Однако владение поместьем отчасти это возмещало. Эндрю мог менять что угодно по своему вкусу. По мнению миссис Сток, Эндрю был обязан купить телевизор в гостиную, но Эндрю телевизор не одобрял и покупать не стал. Зато он приобрел холодильник и микроволновку – не обратив внимания на негодование миссис Сток – и прошелся по всему дому с инспекцией, чтобы выяснить, где нужен ремонт.
– Холодильник и микроволновка! – сетовала миссис Сток своей сестрице Трикси. – Можно подумать, я буду замораживать хорошие продукты только ради удовольствия растапливать их обратно какими-то там лучами?!
Трикси обратила внимание миссис Сток на то, что дома у самой миссис Сток имеются обе эти технические новинки.
– Я трудящаяся женщина, мне простительно! – возразила миссис Сток. – Дело не в этом. Я же тебе говорю, этот человек в облаках витает!
Каково же было ее возмущение, когда она наутро явилась в дом и обнаружила, что Эндрю переставил всю мебель в гостиной – и теперь ему хватало света для игры на пианино, а самое удобное кресло переместилось к камину. У миссис Сток ушло все утро, чтобы со стонами и кряхтением переставить все на прежние места.
Эндрю осматривал крышу и пристройку, и когда он вернулся, миссис Сток уже ушла; он немного повздыхал и передвинул все снова туда, где ему нравилось.
На следующее утро миссис Сток вытаращила глаза, ахнула и бросилась передвигать пианино назад, в раз и навсегда отведенный ему самый темный угол.
– Витает в облаках! – пробормотала она, налегая на пианино и запинаясь о ковер.
– Эти мне профессора! – пропыхтела она, растаскивая кресло, кушетку, стол и торшеры обратно на освященные традицией места.
– Да пропади все пропадом! – добавила она, заметив, что теперь ковер лежит наискосок – из угла в угол.
– Да еще и пыль! – воскликнула она, рывком вернув ковер на место.
На борьбу с пылью ушло все утро.
– Теперь вам придется и на обед, и на ужин есть одну и ту же запеканку из цветной капусты! – сообщила она Эндрю с нажимом, чтобы он сразу понял: это намек.
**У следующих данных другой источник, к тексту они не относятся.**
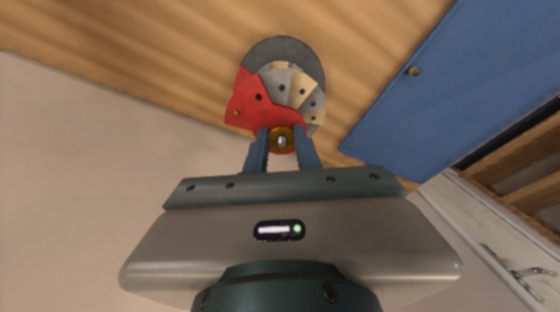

Эндрю с улыбкой кивнул. Мысли его были заняты тем, что пристройка вот-вот рухнет – едва оттуда выветрятся остатки дедовских чар. И крыша тоже. Сквозь скаты потолка на чердаке было видно затянутые паутиной клочки неба. Эндрю думал, сможет ли он позволить себе все необходимые ремонтные работы и при этом установить центральное отопление, о котором он давно мечтал. Пожалуй, напрасно он потратил так много из оставшихся от деда денег на новый компьютер.
Вечером, когда миссис Сток ушла, он достал из новенького холодильника пиццу, выбросил запеканку из цветной капусты и, пока пицца грелась в микроволновке, передвинул мебель в гостиной на свой вкус.
Назавтра миссис Сток с кислым видом поставила все обратно – туда, куда предписывала традиция.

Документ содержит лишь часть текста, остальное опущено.